Even running in parallel, a scientific computation will typically execute for a long period of time, during which it will read and write very large datasets sometimes reaching into the terabyte range. It is also becoming common for scientists to use advanced graphical techniques to analyze their data and to distribute their computations across multiple computers in order to reduce the execution time.

The Mathematics and Computer Science Division (MCS) of Argonne National Laboratory has been involved in parallel computing and scientific computing for well over 10 years. We currently operate a large IBM SP supercomputer, which is used by scientists from around the world. The SP runs AIX, and the majority of users are UNIX programming experts.

The growing significance of NT is interesting to us in a number of ways.

First, we have the same questions that most predominantly UNIX-based sites have. How do we integrate the two operating systems into a consistent and cohesive environment? Is it possible to manage NT desktops as easily as we can manage our UNIX workstations? What security implications does the NT world bring to us? These questions are a part of the day-to-day management of our environment and are related to scientific computing only in that many of our users are starting to have NT machines on their desktops.

A more interesting aspect of NT to us is its role in the commodity computing marketplace. Standard PC hardware has reached a sweet spot in the price/performance curve, and everyone has noticed. By measuring performance of processors and comparing prices, it appears that a PC-processor based supercomputer could be constructed for about a third of the cost of an equivalent supercomputer. This is obviously compelling, but leaves open questions such as the operating system, the network interconnect, and mass storage issues.

The majority of people working in this area are building supercomputer style clusters of PCs running Linux, built around a standard 100baseT Ethernet switch. This approach makes a great deal of sense: most supercomputing applications and tools are built on UNIX, so getting them to run on a Linux-based machine is quite easy. Some fascinating work is going on in this area, perhaps best exemplified by the Beowulf project [1]. Researchers active in commodity supercomputing met at the Pentium Pro Cluster workshop [2] in the spring of 1997.

However, we believe there is another part of the commodity marketplace that will soon influence the world of scientific computing (among others): the incredibly large set of software that runs on the Win32 API. This could have a profound effect on the world of scientific software, in much the same way that Intel processors are affecting the workstation market. To understand what NT could mean to us and to take advantage of it, we decided to build a prototype of an NT-based supercomputing cluster.

The machines are operated as their own NT domain, which trusts the primary NT domain of our division.
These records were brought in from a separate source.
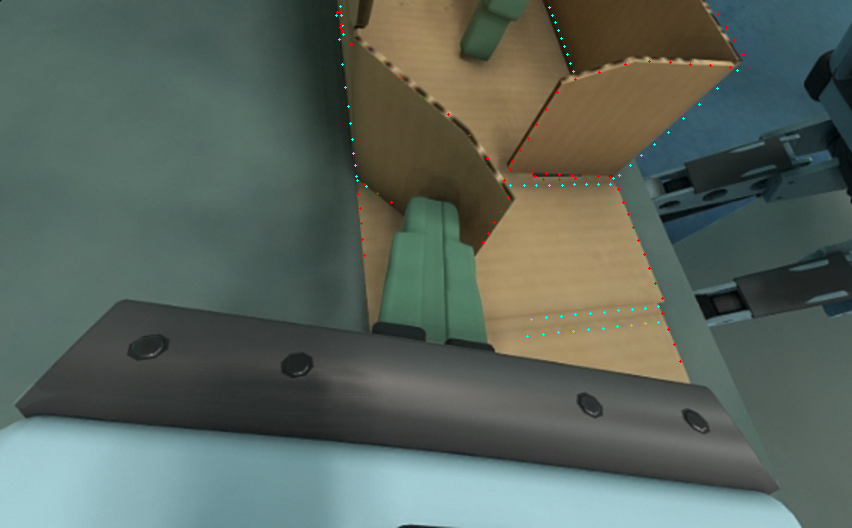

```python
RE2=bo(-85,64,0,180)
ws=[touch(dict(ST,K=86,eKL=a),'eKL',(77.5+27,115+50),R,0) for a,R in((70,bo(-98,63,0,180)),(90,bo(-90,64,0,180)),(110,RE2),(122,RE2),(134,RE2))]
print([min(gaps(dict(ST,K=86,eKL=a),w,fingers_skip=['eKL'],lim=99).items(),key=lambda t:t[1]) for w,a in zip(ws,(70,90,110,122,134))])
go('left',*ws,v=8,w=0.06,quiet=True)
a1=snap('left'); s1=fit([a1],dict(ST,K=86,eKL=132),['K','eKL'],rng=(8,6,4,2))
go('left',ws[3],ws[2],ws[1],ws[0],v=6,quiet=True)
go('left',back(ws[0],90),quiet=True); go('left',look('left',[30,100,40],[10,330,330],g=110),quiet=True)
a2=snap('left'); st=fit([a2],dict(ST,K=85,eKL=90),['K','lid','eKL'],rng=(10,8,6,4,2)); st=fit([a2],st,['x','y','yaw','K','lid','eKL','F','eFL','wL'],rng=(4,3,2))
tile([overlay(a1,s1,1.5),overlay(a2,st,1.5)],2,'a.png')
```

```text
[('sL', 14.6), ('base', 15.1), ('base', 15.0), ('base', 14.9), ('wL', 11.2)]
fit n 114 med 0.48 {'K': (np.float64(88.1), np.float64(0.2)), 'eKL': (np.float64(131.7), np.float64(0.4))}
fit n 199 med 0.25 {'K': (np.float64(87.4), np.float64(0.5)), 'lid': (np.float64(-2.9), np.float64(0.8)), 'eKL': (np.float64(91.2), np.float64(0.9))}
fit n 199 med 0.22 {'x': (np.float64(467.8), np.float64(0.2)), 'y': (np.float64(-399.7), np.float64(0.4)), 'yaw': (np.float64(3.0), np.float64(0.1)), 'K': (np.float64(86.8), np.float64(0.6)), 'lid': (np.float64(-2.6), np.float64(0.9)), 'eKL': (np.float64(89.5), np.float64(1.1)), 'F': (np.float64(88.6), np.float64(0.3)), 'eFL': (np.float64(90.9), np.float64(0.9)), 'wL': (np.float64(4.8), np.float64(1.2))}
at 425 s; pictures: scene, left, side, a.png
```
Most of the nodes are compute nodes, running Windows NT Workstation 4.0; another node is the nominal front-end (see below), which is running NTRIGUE [3].
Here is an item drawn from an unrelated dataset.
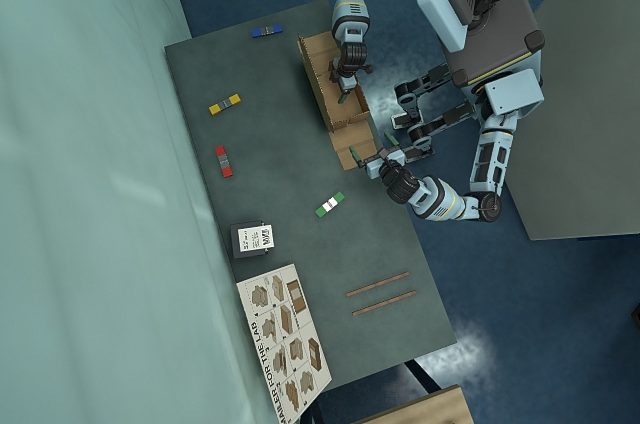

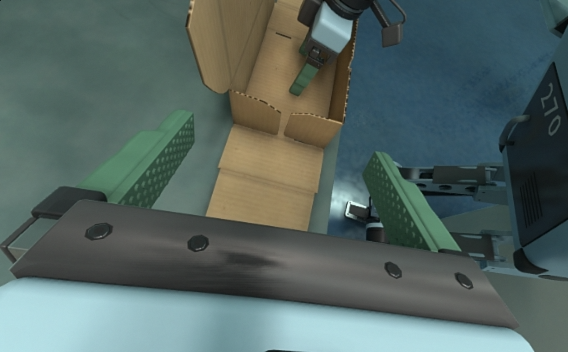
Traditional supercomputers are built around a model that consists of the following pieces:

• One or more front-ends, which a user logs into remotely in order to start their job. In some systems, the user compiles and debugs on the front end as well. The front-end serves as a remote access mechanism, a way to invoke jobs, and a compilation site.
• The compute engine, which may consist of a large number of distinct nodes or may be a set of processors all sharing a large memory space. In an individual node system (like the NT pile), jobs are typically invoked on the compute nodes by a form of remote shell.
• Some kind of scheduling mechanism, which makes policy decisions about which jobs have priority in a multiuser system.
• Data storage mechanisms, which range from standard file systems such as a user's home directory where code is stored, to large, high-performance file systems for large data sets.
• Visualization components, where computations display graphical output, which in some cases (such as Argonne's CAVE [4]), can be used to interact with the computation.

In addition, users have a number of implicit requirements, such as having the same password on all systems, a consistent and uniform file system interface, and ubiquitous email.
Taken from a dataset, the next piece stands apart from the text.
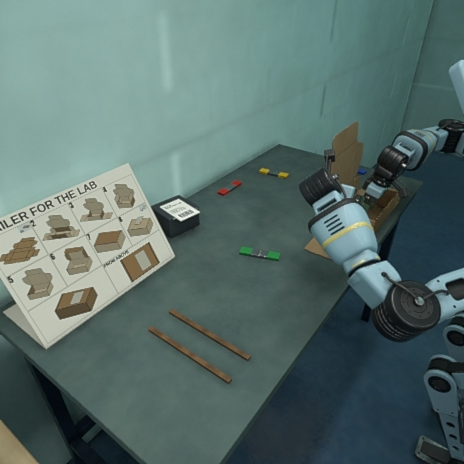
In this section, we explain how we have tried to fulfill these requirements on an NT-based system.

Interestingly, nearly every decision has included some aspect of this question: Should we try to make NT look like UNIX, or should we adapt ourselves and our methods to NT's model? On one hand, we want NT to act like the UNIX systems that we understand because we have an enormous base of knowledge, experience, code, and tools that already work. On the other hand, NT doesn't fit into the UNIX mold very well, and the potential advantages of using NT as a commodity system disappear if one layers piles of UNIXisms on top of it.

We don't have a set answer to this; there probably isn't one. Our approach was to set out to build an environment as much like the one as we are accustomed to, and to modify that environment where it made sense or we had to.

Our UNIX users take remote access for granted; rlogin and telnet are things that they do constantly, and this is how they expected to use the NT computing cluster. Remote access, in that sense, is a completely foreign concept in the NT world. It's amazing how often this comes up in discussions, and how little understood this issue is.

To get a handle on this problem (which we certainly needed to understand if people were to use the NT computing cluster without visiting the machine room), we tried to identify what our users mean by "remote access":

• They want to start a process on another computer.
• That process should be running with their permissions and have the same environment (e.g., file systems and environment variables) that it would have if they were sitting at the console of the computer.
• They should be able to do this regardless of whether or not someone else is logged into the console, and their process shouldn't be impacted by the presence of that user or that user's processes, other than possible restrictions on CPU or disk usage.
• They want to be able to run exactly the same programs over this remote connection that they could from the console of the computer.

This entire set of capabilities doesn't exist as a whole under NT, and some of them are foreign to its design. In fact, when we discussed these needs with some NT users, they didn't even understand the desire for remote access.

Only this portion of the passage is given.